Пожалуй, главное неудобство – впрочем, выбирая между промерзшей будкой и мягким домашним креслом, мы охотно с ним мирились – заключалось в вечной неопределенности: когда один абонент разговаривал, у другого в телефонной трубке стояла тишина. Однако, не мертвая, а живая. И вполне ощутимая: вслушавшись, можно было уловить слабые признаки какой-то другой жизни – не соседской, а той, что протекает в иной, параллельной реальности; и которую следует иметь в виду не потому, что тебя подслушивают (ты же в это время молчишь, разговаривают соседи), а потому, что «тот», параллельный мир существует; в чем легко убедиться, приложив трубку к уху.
Бывали дни, когда, заслышав характерное шуршание и легкое пощелкивание, я нарочно не вешала трубку; мне чудилось, что пространство, разделяющее миры, проницаемо. Во всяком случае, с «той», оборотной стороны. Похожее чувство я испытывала в ранней юности, когда – листая иностранные глянцевые журналы, рассматривая фотографии чужих городов – не могла отделаться от мысли, что все эти лондоны, нью-йорки и парижи существуют по «ту» сторону осязаемой реальности.

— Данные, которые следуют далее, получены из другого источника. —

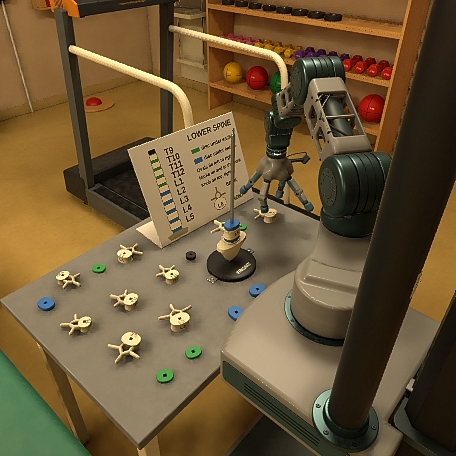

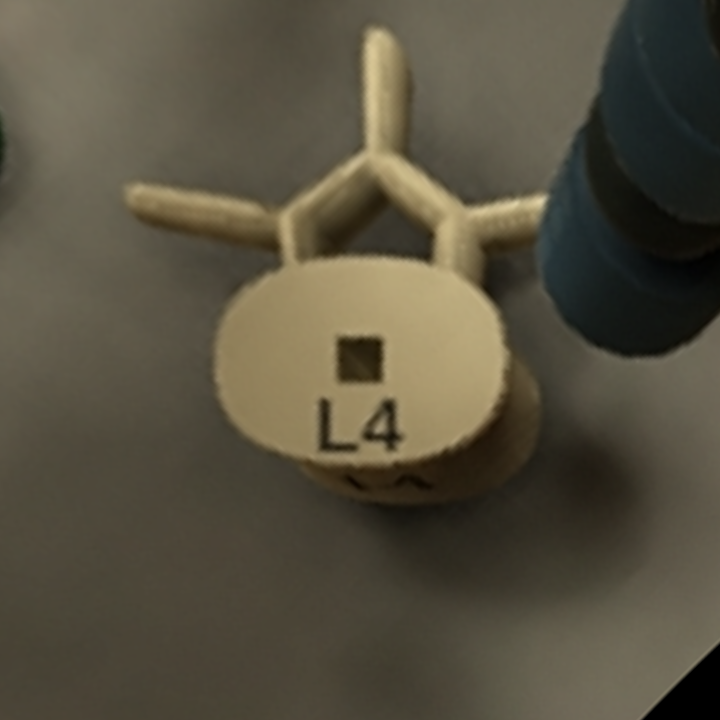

Впрочем, были и второстепенные неудобства – что в иных случаях грозило закончиться скандалом. Предположим, вы забыли положить трубку; или элементарно заболтались. Через час, а то и раньше ждите звонка в дверь – с просьбой: проверить, что там с телефоном, – и вежливыми оговорками: если бы не срочная необходимость позвонить в поликлинику (или на почту, или дочери), я бы вас не побеспокоила… Виновата, за редкими исключениями, всегда была я, зависавшая в интернете: в это трудно поверить, но в те времена его подключали через стационарный телефон. И все же, несмотря на все шероховатости, мы с соседкой сохранили добрые отношения (тем более что наши телефоны давно, лет двадцать как, разомкнуты). Случайно встретившись на лестнице, мы киваем друг другу и улыбаемся, словно между нами сохранилась виртуальная связь; такая же неразрывная, как между мной и моей героиней…
Впрочем, есть кое-что еще. Боюсь, это тоже покажется странным, но эта скромная худенькая женщина в драповом демисезонном пальтишке, купленном в ленинградском универмаге или пошитом лет сорок назад в ателье не самого высшего разбора, с синтетическим платочком, повязанным вокруг шеи, – моя последняя связь с исчезнувшим, канувшим в Лету прошлым. Я имею в виду запах ее духов.